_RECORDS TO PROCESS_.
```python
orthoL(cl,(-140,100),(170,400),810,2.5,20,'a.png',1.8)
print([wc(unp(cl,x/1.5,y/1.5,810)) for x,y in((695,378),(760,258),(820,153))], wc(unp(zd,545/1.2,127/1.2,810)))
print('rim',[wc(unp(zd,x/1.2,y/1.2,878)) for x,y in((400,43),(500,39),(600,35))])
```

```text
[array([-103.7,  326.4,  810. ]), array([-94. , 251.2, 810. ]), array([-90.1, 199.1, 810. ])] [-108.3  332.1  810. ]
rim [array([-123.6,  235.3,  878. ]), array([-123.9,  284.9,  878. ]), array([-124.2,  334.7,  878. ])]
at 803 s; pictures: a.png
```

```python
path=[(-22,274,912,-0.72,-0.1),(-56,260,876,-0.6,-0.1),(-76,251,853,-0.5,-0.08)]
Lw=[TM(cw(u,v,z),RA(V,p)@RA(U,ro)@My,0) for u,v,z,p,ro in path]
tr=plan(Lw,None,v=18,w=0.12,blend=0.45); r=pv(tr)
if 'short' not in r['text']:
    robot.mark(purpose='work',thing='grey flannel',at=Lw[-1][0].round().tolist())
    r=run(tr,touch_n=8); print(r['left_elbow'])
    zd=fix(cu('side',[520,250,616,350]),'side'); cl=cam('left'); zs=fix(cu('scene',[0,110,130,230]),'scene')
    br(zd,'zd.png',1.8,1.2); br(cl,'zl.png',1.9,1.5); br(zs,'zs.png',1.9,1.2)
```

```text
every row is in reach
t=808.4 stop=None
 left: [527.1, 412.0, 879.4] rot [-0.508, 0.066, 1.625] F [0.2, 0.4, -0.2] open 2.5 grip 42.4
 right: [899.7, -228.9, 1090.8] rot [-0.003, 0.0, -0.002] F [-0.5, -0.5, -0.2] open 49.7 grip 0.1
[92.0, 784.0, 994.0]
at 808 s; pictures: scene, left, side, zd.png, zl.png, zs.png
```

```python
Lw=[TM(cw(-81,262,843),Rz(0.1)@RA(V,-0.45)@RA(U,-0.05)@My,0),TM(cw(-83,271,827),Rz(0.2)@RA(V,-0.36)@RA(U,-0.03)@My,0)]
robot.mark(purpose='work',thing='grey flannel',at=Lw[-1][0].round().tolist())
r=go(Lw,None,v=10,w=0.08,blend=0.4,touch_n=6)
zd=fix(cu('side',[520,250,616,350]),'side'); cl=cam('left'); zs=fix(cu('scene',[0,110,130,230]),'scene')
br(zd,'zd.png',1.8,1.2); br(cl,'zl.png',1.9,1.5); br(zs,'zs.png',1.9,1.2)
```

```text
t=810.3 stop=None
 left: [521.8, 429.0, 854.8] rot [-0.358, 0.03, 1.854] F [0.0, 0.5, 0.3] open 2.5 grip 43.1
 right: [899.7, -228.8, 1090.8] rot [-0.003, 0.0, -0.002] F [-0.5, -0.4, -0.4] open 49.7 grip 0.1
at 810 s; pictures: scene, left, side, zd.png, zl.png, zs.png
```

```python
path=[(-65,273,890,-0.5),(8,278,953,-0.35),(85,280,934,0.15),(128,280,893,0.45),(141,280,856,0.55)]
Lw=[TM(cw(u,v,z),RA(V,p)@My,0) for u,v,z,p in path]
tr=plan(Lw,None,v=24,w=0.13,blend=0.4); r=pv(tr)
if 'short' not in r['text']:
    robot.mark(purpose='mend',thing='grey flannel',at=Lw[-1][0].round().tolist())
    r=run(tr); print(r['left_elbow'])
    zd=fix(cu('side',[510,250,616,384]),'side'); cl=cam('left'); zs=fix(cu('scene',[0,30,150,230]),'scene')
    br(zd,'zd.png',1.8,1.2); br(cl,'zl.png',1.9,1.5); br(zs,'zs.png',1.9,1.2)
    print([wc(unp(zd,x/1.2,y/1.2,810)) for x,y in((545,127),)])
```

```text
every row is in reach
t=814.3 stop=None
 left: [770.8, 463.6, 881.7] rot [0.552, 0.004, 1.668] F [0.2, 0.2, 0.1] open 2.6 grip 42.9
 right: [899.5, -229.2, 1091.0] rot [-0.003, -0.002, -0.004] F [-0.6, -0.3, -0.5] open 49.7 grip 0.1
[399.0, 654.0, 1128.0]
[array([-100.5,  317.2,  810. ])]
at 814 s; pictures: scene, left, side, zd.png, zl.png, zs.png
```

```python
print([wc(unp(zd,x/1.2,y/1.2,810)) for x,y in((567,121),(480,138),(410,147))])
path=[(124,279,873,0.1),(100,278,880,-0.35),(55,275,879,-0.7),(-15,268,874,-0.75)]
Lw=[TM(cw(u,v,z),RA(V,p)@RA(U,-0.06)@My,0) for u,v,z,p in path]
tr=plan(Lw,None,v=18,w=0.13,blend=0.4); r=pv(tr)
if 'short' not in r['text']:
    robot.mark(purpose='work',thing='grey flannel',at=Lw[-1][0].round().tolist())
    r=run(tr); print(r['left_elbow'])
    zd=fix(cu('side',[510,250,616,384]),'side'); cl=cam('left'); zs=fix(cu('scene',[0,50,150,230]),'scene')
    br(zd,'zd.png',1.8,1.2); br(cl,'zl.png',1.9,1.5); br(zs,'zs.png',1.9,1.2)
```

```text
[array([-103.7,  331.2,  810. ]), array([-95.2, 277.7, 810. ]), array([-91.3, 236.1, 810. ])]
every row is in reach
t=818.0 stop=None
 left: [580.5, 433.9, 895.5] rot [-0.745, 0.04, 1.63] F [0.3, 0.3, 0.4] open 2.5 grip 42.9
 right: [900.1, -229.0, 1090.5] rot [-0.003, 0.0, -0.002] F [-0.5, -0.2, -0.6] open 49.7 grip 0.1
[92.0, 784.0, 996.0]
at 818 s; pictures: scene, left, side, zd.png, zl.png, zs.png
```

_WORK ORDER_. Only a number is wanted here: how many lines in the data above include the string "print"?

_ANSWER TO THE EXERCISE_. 7